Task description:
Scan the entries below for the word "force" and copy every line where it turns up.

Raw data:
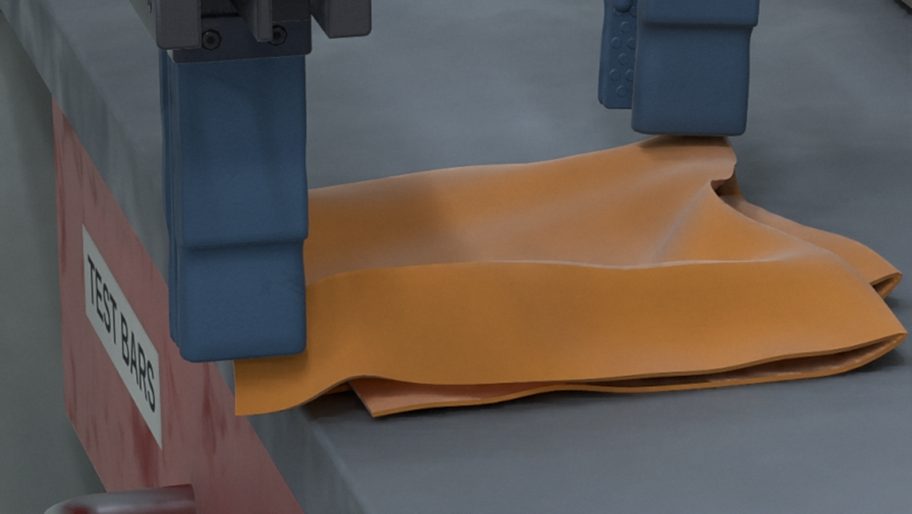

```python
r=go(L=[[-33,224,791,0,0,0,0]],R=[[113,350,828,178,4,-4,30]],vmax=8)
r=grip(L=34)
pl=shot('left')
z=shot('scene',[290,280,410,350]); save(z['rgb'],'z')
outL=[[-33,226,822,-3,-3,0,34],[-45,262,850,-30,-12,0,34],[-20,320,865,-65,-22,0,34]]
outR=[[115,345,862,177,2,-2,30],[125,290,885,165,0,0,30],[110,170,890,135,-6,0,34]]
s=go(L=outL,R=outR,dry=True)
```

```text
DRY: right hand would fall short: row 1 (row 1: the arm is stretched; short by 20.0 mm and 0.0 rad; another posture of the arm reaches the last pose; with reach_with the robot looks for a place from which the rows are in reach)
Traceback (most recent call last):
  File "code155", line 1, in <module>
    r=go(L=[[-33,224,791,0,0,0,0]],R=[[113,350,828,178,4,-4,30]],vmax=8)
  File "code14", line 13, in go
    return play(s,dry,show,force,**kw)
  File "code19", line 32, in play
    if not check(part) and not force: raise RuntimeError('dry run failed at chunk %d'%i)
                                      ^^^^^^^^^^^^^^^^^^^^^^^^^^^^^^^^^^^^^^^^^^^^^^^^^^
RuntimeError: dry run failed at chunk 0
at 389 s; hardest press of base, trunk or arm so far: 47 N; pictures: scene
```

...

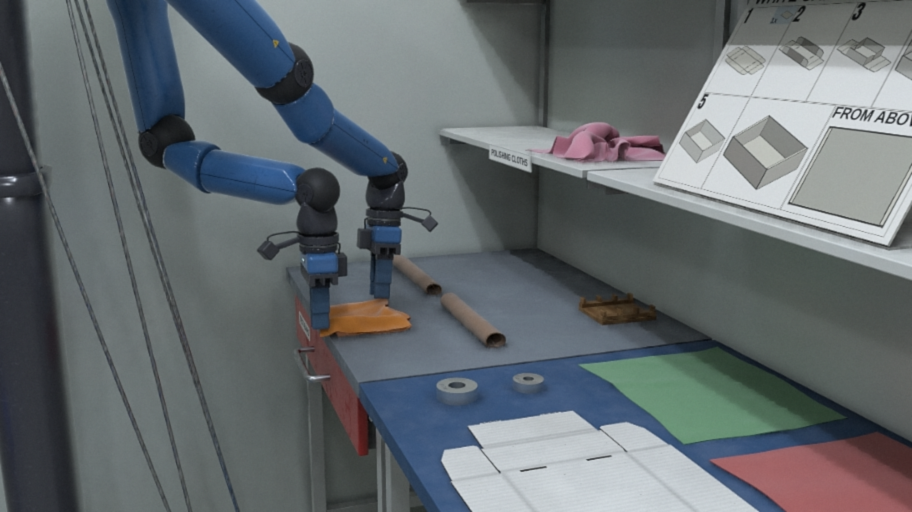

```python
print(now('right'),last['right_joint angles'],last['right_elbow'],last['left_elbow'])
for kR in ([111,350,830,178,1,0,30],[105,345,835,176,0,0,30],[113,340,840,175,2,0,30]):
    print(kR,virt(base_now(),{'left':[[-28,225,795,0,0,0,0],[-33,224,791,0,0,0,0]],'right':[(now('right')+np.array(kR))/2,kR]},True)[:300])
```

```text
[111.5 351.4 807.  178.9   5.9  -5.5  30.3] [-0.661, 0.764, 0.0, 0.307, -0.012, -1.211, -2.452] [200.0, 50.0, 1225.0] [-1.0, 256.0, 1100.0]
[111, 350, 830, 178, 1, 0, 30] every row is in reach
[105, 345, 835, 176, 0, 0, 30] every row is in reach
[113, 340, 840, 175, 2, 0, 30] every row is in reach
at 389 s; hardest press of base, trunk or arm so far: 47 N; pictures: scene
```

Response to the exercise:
    return play(s,dry,show,force,**kw)
    if not check(part) and not force: raise RuntimeError('dry run failed at chunk %d'%i)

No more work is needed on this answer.